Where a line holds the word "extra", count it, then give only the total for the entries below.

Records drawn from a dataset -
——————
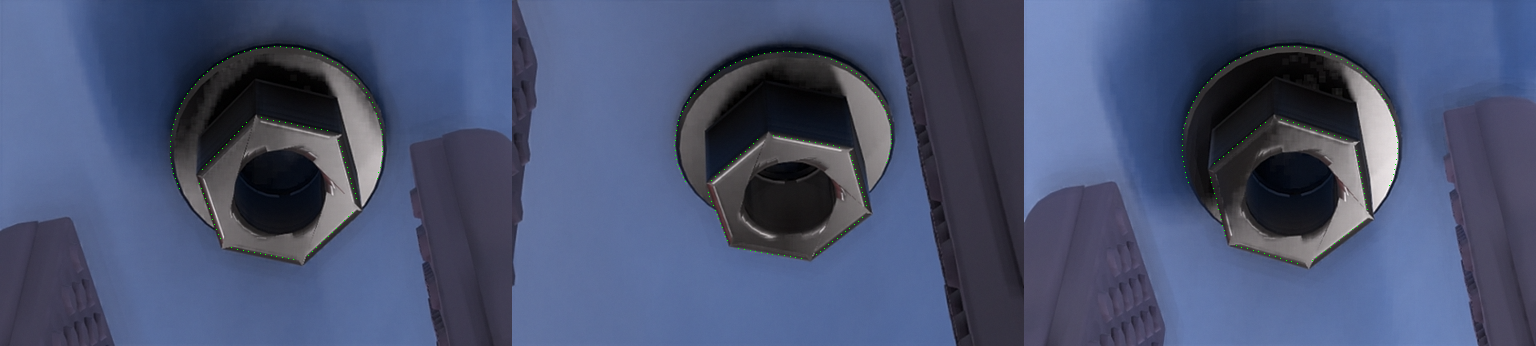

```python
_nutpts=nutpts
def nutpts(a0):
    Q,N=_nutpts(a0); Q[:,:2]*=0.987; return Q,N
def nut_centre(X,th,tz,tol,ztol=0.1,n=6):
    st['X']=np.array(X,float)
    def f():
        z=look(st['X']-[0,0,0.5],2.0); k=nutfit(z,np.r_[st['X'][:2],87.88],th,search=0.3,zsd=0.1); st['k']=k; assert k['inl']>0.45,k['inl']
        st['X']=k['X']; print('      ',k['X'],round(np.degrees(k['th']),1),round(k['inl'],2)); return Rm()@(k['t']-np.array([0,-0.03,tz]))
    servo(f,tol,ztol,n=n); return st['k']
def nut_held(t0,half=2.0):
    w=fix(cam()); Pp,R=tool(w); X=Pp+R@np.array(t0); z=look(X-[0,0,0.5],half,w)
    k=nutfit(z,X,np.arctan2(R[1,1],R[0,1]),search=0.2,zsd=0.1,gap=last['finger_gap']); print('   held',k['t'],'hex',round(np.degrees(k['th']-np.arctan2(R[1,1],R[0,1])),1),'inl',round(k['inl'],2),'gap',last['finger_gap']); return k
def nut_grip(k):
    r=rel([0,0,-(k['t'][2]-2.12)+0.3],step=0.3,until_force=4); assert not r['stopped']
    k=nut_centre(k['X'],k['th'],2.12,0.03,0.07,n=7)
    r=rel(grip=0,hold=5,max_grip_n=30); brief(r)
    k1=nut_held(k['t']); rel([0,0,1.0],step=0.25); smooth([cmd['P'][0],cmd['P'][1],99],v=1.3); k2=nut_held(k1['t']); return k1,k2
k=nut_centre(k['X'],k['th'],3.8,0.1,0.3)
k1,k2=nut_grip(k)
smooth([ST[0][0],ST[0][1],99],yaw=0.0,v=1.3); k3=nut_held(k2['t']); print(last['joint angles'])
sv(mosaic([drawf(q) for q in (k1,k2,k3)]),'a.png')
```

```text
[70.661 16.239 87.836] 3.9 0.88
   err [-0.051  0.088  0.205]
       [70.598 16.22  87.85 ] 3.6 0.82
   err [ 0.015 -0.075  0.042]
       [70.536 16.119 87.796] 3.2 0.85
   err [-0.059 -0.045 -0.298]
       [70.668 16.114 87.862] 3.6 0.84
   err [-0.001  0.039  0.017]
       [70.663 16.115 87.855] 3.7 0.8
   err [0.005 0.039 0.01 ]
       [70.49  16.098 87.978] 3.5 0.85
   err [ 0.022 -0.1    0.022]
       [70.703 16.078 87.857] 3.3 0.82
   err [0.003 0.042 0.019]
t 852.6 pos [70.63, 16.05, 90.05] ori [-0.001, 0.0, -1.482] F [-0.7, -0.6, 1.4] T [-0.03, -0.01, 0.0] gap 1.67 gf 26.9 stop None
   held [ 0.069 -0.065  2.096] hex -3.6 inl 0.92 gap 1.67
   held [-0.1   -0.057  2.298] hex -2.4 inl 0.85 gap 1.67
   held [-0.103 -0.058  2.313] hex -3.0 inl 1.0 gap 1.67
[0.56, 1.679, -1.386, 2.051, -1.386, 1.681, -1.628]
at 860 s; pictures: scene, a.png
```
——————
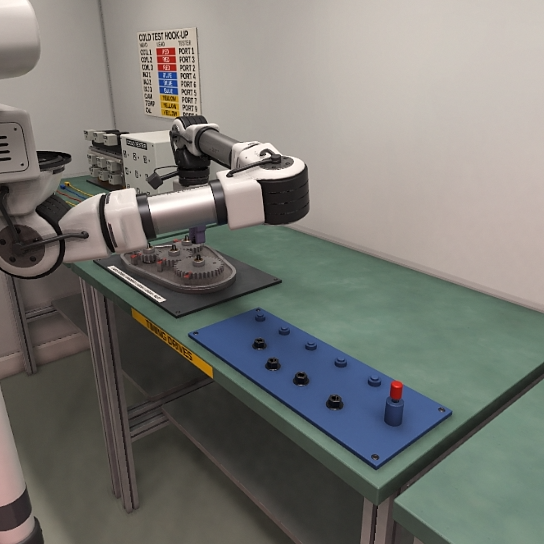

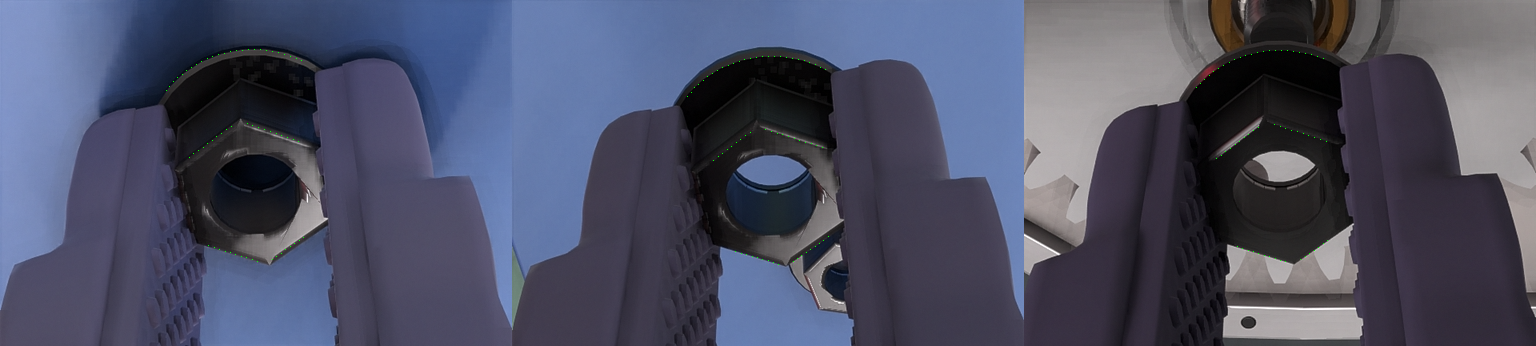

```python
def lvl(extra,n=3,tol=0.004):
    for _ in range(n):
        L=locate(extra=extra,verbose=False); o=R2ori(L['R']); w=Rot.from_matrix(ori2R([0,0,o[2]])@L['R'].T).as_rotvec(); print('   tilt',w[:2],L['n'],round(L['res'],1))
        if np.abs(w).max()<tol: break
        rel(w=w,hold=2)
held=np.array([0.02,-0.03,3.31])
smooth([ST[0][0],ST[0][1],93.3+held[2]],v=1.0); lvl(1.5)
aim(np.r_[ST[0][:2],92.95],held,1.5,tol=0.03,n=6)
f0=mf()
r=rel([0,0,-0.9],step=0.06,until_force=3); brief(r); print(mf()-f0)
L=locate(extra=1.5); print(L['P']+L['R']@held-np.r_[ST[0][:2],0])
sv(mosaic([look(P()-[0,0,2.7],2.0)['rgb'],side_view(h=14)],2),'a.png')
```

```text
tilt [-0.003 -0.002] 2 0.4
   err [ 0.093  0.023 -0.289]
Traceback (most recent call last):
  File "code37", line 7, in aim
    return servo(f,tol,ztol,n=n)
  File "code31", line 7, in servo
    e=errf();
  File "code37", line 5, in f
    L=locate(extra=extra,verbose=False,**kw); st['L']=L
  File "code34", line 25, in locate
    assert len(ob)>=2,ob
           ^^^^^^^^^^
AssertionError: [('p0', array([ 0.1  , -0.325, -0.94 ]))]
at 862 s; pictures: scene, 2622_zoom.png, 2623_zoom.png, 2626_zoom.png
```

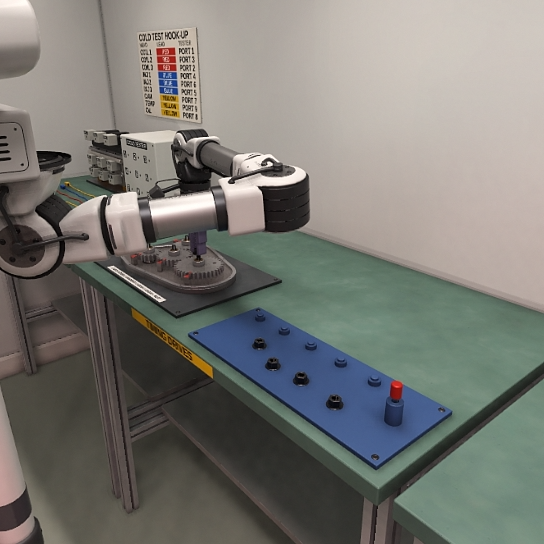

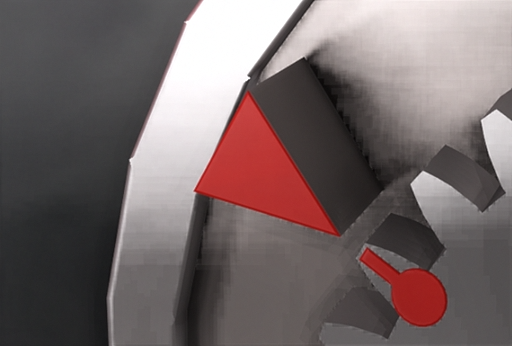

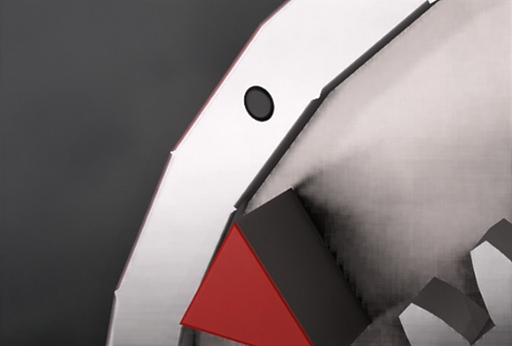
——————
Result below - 4